立形的太湖石——“高远”为主的欣赏模式的形式化
“三远”最初来自宋代画家郭熙、郭思的画论《林泉高致》——“山有三远:自山下而仰山颠,谓之‘高远’;自山前而窥山后,谓之‘深远’;自近山而望远山,谓之‘平远’。”王欣认为其中的“高远”实际上是一个视点的问题,从山下往山巅看的一个仰视关系;“深远”,是从山前窥山后,前山就好像一个窗框,人趴在窗框上往里看,是带着一种窥看性质的,是看向一个带有内部色彩的东西;“平远”则跟人的眼睛构造有关,两只眼睛重叠影像,有效视角几乎是180°,“平远”因而常常用横幅表现,“近山而望远山”,“平远”的视点一般是在有一点高度的地方。
▲北宋范宽的 《溪山行旅图》
范宽的《溪山行旅图》即是体现“高远”的作品。也许看惯了印刷品的现代人很难体会当一幅接近3米(加上董其昌的题跋)的绘画立于眼前的感受,王欣形象地形容这幅画会像一块门板“撞”向你。唐宋时期的绘画和我们现在的纸质绘画有很大区别,那个时期的绘画主要是当壁画、屏风使用,给人的感受是非常震撼的。

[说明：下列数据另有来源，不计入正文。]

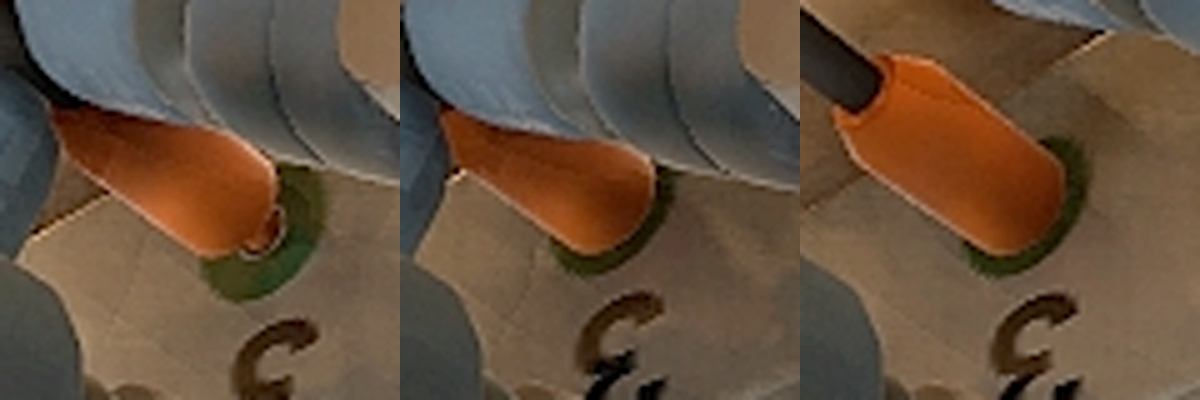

《溪山行旅图》的结构是三段式的,上面的部分很重,中间“收腹”,最下面是一个前景。这样的结构和太湖石“透漏瘦皱”中的“瘦”有一定关系。“瘦”一方面指的是四面环视围观;另一方面指的是上大下小的立峰形式。所以,案头欣赏的立形太湖石一般是“头”很大,从上而下越来越“瘦”,最下面配一个红木的基座。王欣认为一个立形的太湖石几乎就是一个“高远”的欣赏模式的形式化。
▲ 五代董源《潇湘图》
五代董源的《潇湘图》就是一个典型的“平远”,登上一座不太高的山,放眼望去,满眼丘陵、汀渚,有点淳安千岛湖的意象,有点环视的意味,尺幅形式大都采用带有长卷色彩的比例关系。“深远”常常包含于前两“远”之中,单独出现的情况并不多见。
褶皱的砖雕——“三远”并置的叙事方式
▲ 对郭熙《早春图》的构造分析
与范宽拿实体说话不同,郭熙更愿意用实体围合空间,在《早春图》中,郭熙用一座薄薄的山切割出四个“象限”,创作出一种新的视野构造。范宽的东西是没有远方的,它只是往高处看,在郭熙的画中你则可以看向四个方向。《早春图》中被纵向切割的两个部分——隐晦的山的内部空间、一个可以放空的外部空间——即是一旷一奥得以并置。
▲ 砖雕的叙事分析
王欣以砖雕为例讲解建筑的叙事方式,他认为砖雕中的围墙是有“弹性”的,它是在讲一件时间的事情,怎样把一件事的开始和结束组织在一起?实际上就是靠其中的那道围墙,它通过折廊又至少表达了三个方向的视野。
倪瓒的留白——“阔远”为名的设计关系
郭熙之后,韩拙、黄公望也论“三远”。韩拙在《山水纯全集》中写道:“郭氏谓山有三远,愚又论三远者:有近岸广水,旷阔遥山者,谓之‘阔远’;有烟雾溟漠,野水隔而仿佛不见者,谓之‘迷远’;景物至绝,而微茫缥缈者,谓之‘幽远’。”元代黄公望《山水诀》参合两家之说,谓“山论三远,从下相连不断谓之‘平远’;从近隔开相对谓之‘阔远’;从山外远景谓之‘高远’。”
▲ 《九峰雪霁图》 [元] 黄公望
在黄公望那是没有“深远”的,“深远”往往带着些许洞穴意味,黄公望则是不画内部的,几乎都是站在高处俯瞰大地,几乎只有“平远”。与北宋写实风格不同,黄公望在描述“平远”时,说“从下相连不断谓之‘平远’”,它只是一个构图的问题,画家只对纸面,而非写实对象负责。而倪瓒的画作恰巧体现了黄公望所谓“阔远”,倪瓒用两座山丘之间的留白表现水面。王欣认为“阔远”实际上是一种构造关系,或者说是一种设计关系。
▲ 倪瓒的《安处斋图》
▲ 牧溪的《江边垂钓》
南宋牧溪的作品更能说明韩拙所谓“迷远”、“幽远”,景色迷幻,颇具禅宗意味,而这恰恰把人推向想象。王欣认为“迷远”、“幽远”与达芬奇所说的“空气透视”非常类似,而建筑学惯常运用的只是十三种透视之一的线性透视。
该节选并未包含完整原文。